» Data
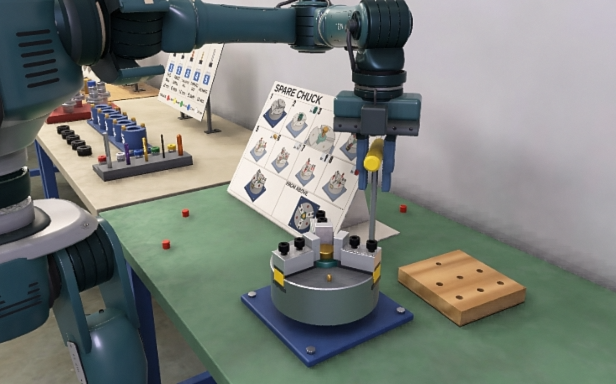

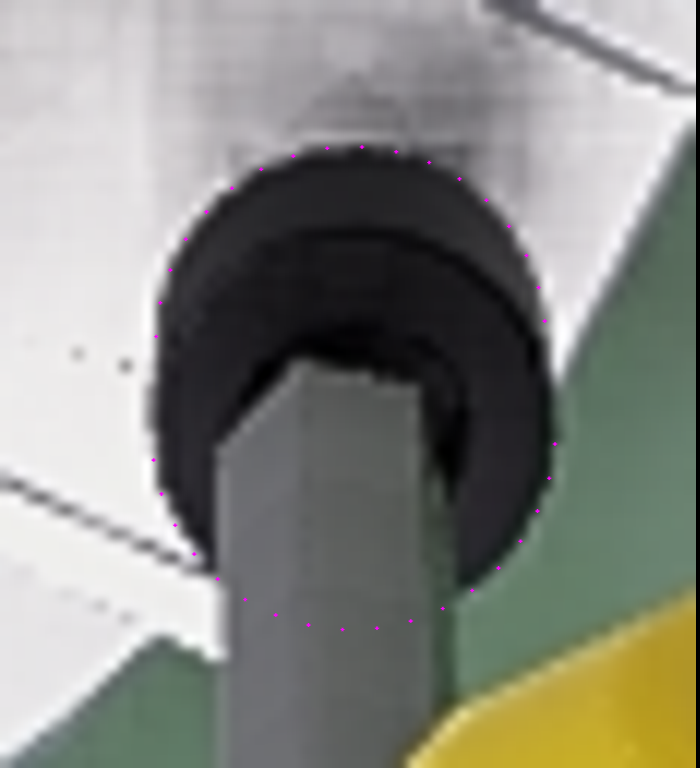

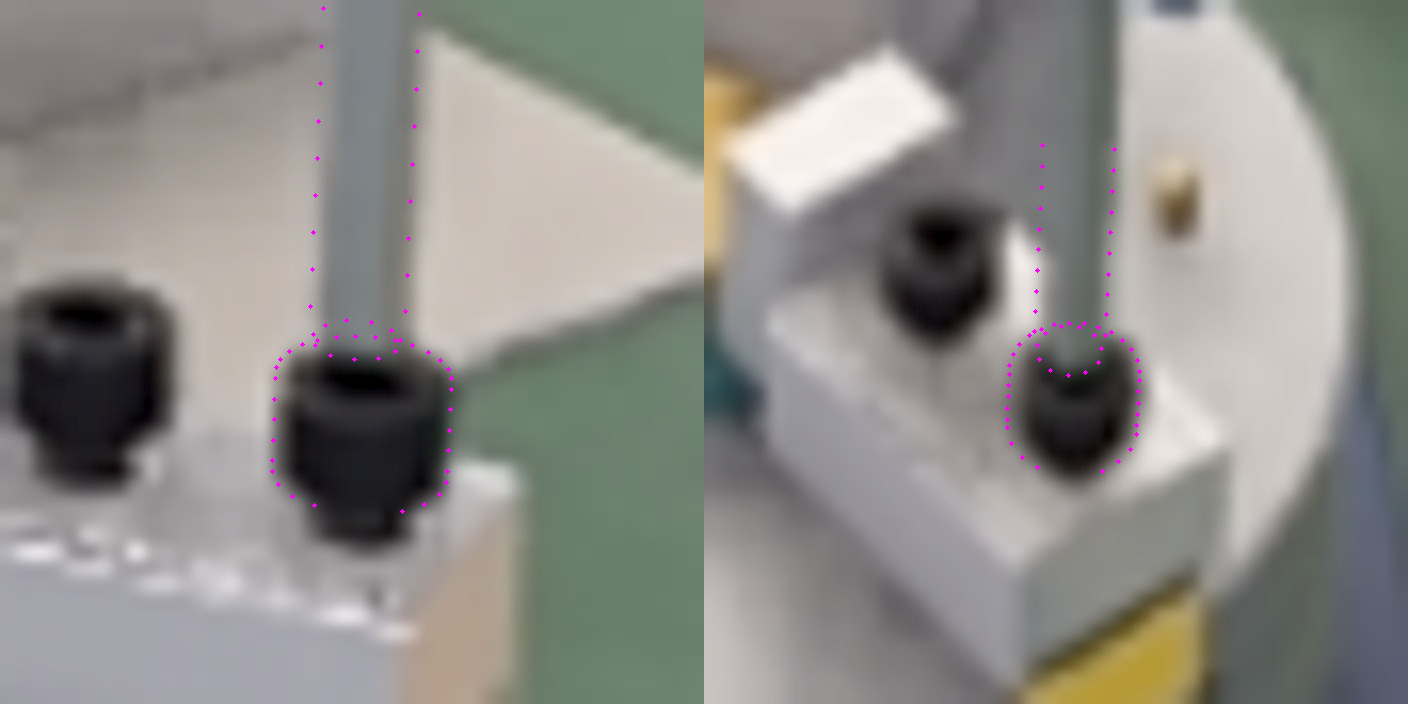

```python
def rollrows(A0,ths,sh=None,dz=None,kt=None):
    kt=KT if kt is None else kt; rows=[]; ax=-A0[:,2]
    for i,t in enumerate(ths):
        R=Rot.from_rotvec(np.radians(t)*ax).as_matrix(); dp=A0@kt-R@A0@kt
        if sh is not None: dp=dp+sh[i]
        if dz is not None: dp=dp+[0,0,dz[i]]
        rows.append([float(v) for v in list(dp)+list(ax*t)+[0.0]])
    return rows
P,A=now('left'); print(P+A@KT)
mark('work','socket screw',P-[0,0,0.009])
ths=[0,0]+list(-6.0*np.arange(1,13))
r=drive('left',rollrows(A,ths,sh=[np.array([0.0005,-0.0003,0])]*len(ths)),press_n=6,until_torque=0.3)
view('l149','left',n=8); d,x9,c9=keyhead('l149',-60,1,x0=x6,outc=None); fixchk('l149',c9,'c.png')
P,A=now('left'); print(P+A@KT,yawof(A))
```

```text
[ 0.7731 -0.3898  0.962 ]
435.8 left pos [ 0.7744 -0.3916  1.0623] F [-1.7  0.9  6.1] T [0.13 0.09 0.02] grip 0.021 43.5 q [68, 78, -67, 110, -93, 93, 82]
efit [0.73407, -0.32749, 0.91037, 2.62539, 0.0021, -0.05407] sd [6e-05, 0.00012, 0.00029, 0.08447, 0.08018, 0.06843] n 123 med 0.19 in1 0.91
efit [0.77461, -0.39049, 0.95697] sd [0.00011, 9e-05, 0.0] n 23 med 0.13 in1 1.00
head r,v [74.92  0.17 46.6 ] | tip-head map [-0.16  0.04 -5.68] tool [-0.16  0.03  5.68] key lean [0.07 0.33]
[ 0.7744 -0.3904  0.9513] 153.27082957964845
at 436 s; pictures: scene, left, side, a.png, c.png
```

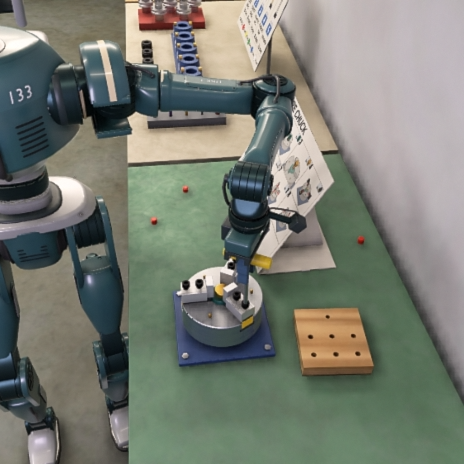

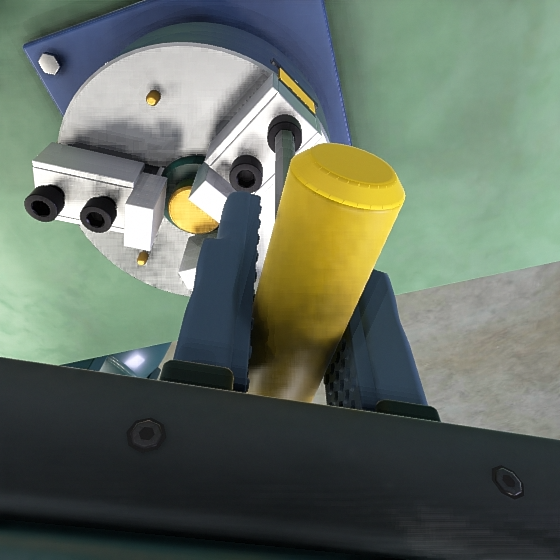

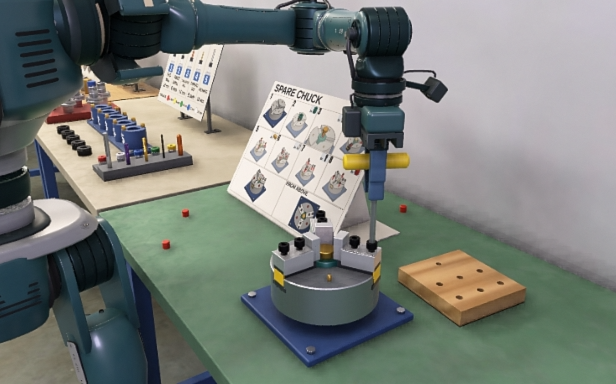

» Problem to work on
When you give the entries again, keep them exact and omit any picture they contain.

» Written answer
```python
def rollrows(A0,ths,sh=None,dz=None,kt=None):
    kt=KT if kt is None else kt; rows=[]; ax=-A0[:,2]
    for i,t in enumerate(ths):
        R=Rot.from_rotvec(np.radians(t)*ax).as_matrix(); dp=A0@kt-R@A0@kt
        if sh is not None: dp=dp+sh[i]
        if dz is not None: dp=dp+[0,0,dz[i]]
        rows.append([float(v) for v in list(dp)+list(ax*t)+[0.0]])
    return rows
P,A=now('left'); print(P+A@KT)
mark('work','socket screw',P-[0,0,0.009])
ths=[0,0]+list(-6.0*np.arange(1,13))
r=drive('left',rollrows(A,ths,sh=[np.array([0.0005,-0.0003,0])]*len(ths)),press_n=6,until_torque=0.3)
view('l149','left',n=8); d,x9,c9=keyhead('l149',-60,1,x0=x6,outc=None); fixchk('l149',c9,'c.png')
P,A=now('left'); print(P+A@KT,yawof(A))
```

```text
[ 0.7731 -0.3898  0.962 ]
435.8 left pos [ 0.7744 -0.3916  1.0623] F [-1.7  0.9  6.1] T [0.13 0.09 0.02] grip 0.021 43.5 q [68, 78, -67, 110, -93, 93, 82]
efit [0.73407, -0.32749, 0.91037, 2.62539, 0.0021, -0.05407] sd [6e-05, 0.00012, 0.00029, 0.08447, 0.08018, 0.06843] n 123 med 0.19 in1 0.91
efit [0.77461, -0.39049, 0.95697] sd [0.00011, 9e-05, 0.0] n 23 med 0.13 in1 1.00
head r,v [74.92  0.17 46.6 ] | tip-head map [-0.16  0.04 -5.68] tool [-0.16  0.03  5.68] key lean [0.07 0.33]
[ 0.7744 -0.3904  0.9513] 153.27082957964845
at 436 s; pictures: scene, left, side, a.png, c.png
```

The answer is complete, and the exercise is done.